Although books carry more authority, the internet is an excellent resource and you should be searching regularly to identify additional ideas and references related to your Critical Investigation.
In particular, you will find up-to-the-minute, current information and opinion about your topic and this always scores highly with AQA so it's important to continue online research all the way through until you hand in your final essay. Remember, one of the key media debates that you should look to cover at some point in your essay - New Media and Digital Technology - is constantly changing and you're already finding stories for that topic weekly for the exam too!
Remember, key places to keep track of this are...
- A Level Media Studies subscription sites - we have paid for you to have free access to Media Magazine (our online pdf archive is here), and MediaEdu (spend time, in particular, looking at the theory, new media and key concepts resources)...both are excellent and contain information pitched for Media students and teachers.

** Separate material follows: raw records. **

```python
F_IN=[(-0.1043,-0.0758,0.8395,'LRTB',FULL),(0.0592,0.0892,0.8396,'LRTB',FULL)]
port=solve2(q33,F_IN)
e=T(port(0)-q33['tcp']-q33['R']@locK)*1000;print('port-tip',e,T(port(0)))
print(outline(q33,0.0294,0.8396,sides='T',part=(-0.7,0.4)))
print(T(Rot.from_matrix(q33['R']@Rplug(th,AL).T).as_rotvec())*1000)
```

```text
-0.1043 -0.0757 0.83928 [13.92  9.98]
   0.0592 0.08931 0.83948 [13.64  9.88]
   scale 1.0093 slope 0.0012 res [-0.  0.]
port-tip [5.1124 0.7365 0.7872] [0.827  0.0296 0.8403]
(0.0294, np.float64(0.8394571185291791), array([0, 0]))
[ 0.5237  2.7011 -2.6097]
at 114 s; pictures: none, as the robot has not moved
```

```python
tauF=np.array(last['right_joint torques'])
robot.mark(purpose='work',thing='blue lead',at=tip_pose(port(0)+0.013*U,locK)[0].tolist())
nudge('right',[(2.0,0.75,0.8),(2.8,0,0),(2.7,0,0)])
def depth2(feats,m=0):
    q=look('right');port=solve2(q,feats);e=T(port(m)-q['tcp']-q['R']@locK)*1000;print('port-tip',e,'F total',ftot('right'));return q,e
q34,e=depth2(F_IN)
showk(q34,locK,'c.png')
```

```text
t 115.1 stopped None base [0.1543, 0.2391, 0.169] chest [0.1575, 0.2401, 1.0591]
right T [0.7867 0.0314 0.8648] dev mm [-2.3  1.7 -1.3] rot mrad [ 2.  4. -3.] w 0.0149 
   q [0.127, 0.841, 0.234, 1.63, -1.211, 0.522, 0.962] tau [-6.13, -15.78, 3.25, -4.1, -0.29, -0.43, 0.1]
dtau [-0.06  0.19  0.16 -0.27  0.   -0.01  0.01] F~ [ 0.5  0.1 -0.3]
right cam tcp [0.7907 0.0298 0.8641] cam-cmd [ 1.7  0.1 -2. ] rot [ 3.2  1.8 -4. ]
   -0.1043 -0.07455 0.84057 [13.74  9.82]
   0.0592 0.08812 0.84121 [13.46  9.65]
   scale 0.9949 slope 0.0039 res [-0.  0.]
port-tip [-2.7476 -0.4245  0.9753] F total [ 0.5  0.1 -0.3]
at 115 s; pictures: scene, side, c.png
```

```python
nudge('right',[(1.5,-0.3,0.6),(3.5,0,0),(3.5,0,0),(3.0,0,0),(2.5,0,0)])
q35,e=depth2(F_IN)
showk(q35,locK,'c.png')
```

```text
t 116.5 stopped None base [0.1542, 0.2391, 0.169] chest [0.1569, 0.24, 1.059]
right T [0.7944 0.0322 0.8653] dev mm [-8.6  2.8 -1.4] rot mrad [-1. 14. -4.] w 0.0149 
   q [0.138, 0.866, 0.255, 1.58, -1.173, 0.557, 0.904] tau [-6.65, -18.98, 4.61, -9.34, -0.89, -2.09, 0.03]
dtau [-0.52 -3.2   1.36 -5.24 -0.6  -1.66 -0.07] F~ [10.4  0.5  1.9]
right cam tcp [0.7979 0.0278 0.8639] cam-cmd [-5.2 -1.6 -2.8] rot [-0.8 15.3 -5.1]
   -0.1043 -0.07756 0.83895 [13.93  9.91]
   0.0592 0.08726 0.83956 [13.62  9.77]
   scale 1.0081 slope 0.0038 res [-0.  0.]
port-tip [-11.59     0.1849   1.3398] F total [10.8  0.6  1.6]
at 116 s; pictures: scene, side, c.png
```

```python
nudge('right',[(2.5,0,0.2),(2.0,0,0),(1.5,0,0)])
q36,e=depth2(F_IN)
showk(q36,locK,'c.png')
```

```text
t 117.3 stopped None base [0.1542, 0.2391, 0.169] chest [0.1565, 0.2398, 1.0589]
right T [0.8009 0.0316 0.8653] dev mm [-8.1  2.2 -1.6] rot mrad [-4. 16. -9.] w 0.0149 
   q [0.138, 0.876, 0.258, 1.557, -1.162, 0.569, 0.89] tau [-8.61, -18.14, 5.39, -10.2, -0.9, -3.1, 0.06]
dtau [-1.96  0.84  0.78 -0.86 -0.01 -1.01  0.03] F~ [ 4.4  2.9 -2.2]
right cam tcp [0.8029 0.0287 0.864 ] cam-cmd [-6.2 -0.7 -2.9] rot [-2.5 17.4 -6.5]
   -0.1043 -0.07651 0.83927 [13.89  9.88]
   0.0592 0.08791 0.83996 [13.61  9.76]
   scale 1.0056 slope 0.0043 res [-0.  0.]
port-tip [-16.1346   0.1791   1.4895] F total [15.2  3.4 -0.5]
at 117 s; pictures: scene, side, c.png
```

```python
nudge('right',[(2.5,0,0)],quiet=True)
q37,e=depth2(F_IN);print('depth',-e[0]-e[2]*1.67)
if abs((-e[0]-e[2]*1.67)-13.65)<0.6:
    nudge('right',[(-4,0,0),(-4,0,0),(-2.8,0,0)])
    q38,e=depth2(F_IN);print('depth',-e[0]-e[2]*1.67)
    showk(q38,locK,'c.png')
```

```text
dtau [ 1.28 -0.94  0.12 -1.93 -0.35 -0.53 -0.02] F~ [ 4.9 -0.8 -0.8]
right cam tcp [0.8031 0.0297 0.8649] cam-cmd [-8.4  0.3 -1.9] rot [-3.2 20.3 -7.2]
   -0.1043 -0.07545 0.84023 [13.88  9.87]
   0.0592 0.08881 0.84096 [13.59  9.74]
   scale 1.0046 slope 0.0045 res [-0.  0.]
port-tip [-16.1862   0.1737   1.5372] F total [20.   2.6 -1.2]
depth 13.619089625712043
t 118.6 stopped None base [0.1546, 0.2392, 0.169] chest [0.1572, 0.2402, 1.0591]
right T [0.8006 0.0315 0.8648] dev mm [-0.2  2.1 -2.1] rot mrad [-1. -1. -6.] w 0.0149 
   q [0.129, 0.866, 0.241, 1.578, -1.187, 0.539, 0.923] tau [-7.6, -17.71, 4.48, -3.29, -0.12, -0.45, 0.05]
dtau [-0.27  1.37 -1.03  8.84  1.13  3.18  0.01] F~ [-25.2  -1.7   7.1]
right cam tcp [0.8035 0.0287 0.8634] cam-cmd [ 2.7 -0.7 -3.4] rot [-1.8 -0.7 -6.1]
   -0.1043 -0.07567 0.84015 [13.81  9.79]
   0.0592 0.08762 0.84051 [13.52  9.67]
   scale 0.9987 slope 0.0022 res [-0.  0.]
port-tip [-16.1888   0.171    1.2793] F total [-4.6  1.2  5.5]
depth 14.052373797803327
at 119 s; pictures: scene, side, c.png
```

Log in details for Media Edu have been emailed to you on your school email address.
- broadsheet newspaper sites, especially MediaGuardian (it's essential you get into the habit of reading this every week, preferably on a Monday), and the Independent Media;
- media education sites - e.g. A Level Media blog, Media Literacy, Film Education, Screen Online...
- film review sites like IMDb (use the 'external reviews' link on the sidebar whenever you're on a chosen film) and Rotten Tomatoes;
- film magazines online like Sight & Sound, GuardianFilm, Empire, and Senses of Cinema;
- Wikipedia, naturally: a useful starting point for any web search, but make sure you avoid referencing this directly...it makes you look like a beginner. It provides, however, a good overview and, essentially, a list of 'References' and 'External Links' at the end of each entry;
- the best student essays from 2016, 2015, from 2014, from 2013, from 2012, from 2011, and from 2010: in particular, look at their quotes (usually highlighted by a footnote number) and bibliographies (at the end of each essay) as they will have often identified some of the best quotes for your topic. But, as ever, be wary of the temptation to plagiarise - you can only 'borrow' a key quote from another person's essay if you go and research the source yourself and make it part of your bibliography. Remember: it is incredibly easy to tell when an essay takes a sentence or paragraph from another writer and Greenford High School has a plagiarism committee made up of senior teachers in the school to deal with cases of deliberate cheating.
Task: Post up AT LEAST 20 additional quotes, with full article titles (and hyperlinked web addresses) added to your Notes & Quotes document (AND bibliography) along with a brief explanation about which section of your essay plan it could fit into.
Due: January (20 quotes) but then ongoing to Easter.